As a college student, the tale interested me intellectually. I wanted to “figure it out,” a desire available mostly because it never occurred to me that a story could be forever baffling and inconclusive. Still less would it have occurred to me that I would like a baffling, inconclusive story.

Yet I do. I enjoy returning to stories for just this reason. They, and I, grow in our relationship. My appreciation for Melville’s Bartleby is deeper now; Bartleby’s bewildering paralysis, and his employer’s ultimately unsuccessful compassion, touch my heart. “Ah, Bartleby,” the narrator laments at the end, “Ah, humanity!” On a much smaller scale than Moby Dick, Bartleby the Scrivener gives us a glimpse of the same world, one in which our human experience skates on the infinite. One need look no further than the human heart.

There is actually a Librivox recording of the entire book here. The full text of the story is also available online here.

5 Comments

    • Janet

      That was a momentous class in several ways, wasn’t it? You met Steve. I was captured by literary study. And I made one of my favorite friends. :-) Someday we will hang out again!

  • Barbara H.

    I don’t think I have ever heard of this one. I tend not to like “baffling, inconclusive stories,” but I can see the appeal of both trying to figure it out plus thinking about it different ways at different readings. I think I have an inner Bartleby, too. I’m not sure that’s a good thing. Whatever his reasons were for “preferring not to,”mine tend to emanate from either indecision or procrastination or a soft rebellion.
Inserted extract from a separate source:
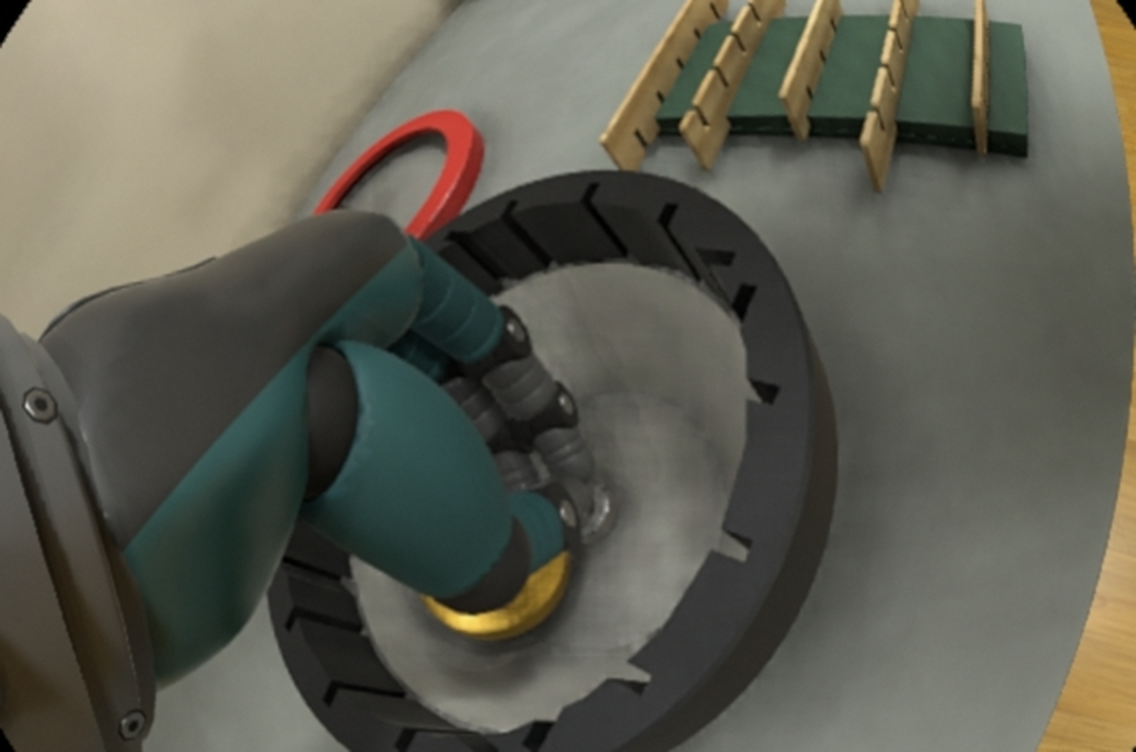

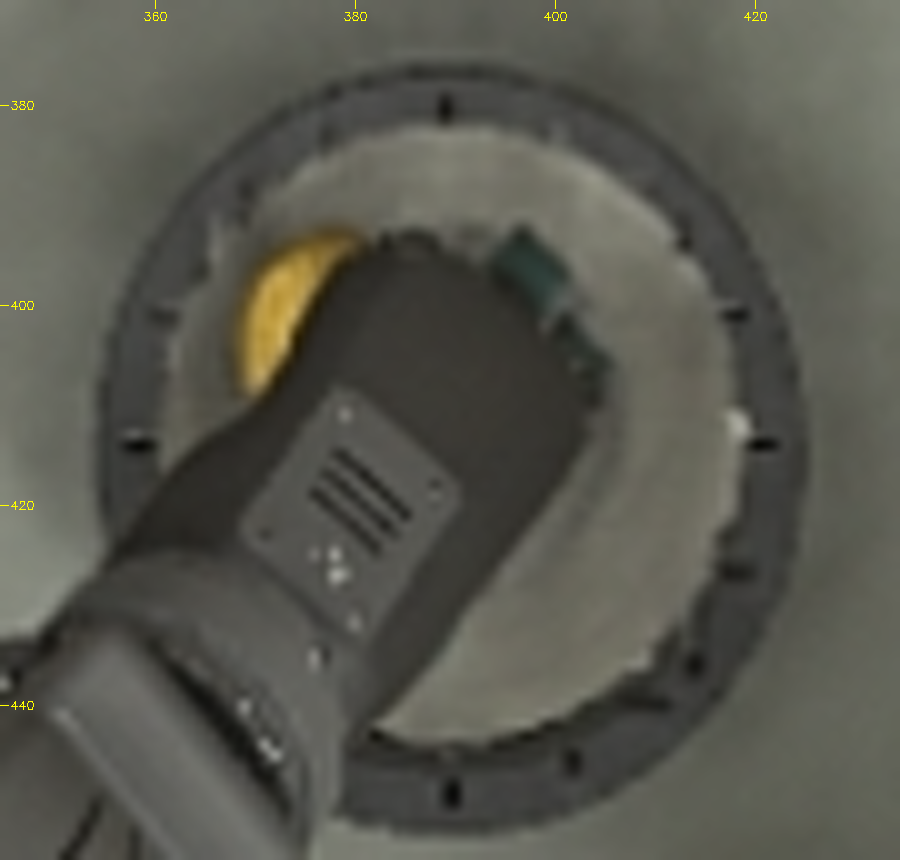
It wasn’t until my husband and I worked with a children’s ministry years ago that I realized there even was such a thing as soft rebellion. Usually when we think “rebellious,” we picture folded arms, stamping feet, frowns, and harsh words. But we had one little girl there then who would very sweetly refuse to do anything we asked her. Then that spilled over into other kids not wanting to do what was asked. Argh! And, funny, but I can’t remember now how we handled it. I think this usually happened at game time, and I think we eventually sent her off with someone else so she didn’t have to participate but wouldn’t drag half the other kids into not wanting to participate as well. I’m not sure why she refused – I don’t think it was because she couldn’t or felt awkward about her abilities to play (one of my own reasons for not liking game times in such settings). She had a bit of a glint in her eye while refusing, even while she spoke sweetly. Anyway – I can tend to avoid doing what I don’t want to do not by screaming and protesting but by…just not doing it.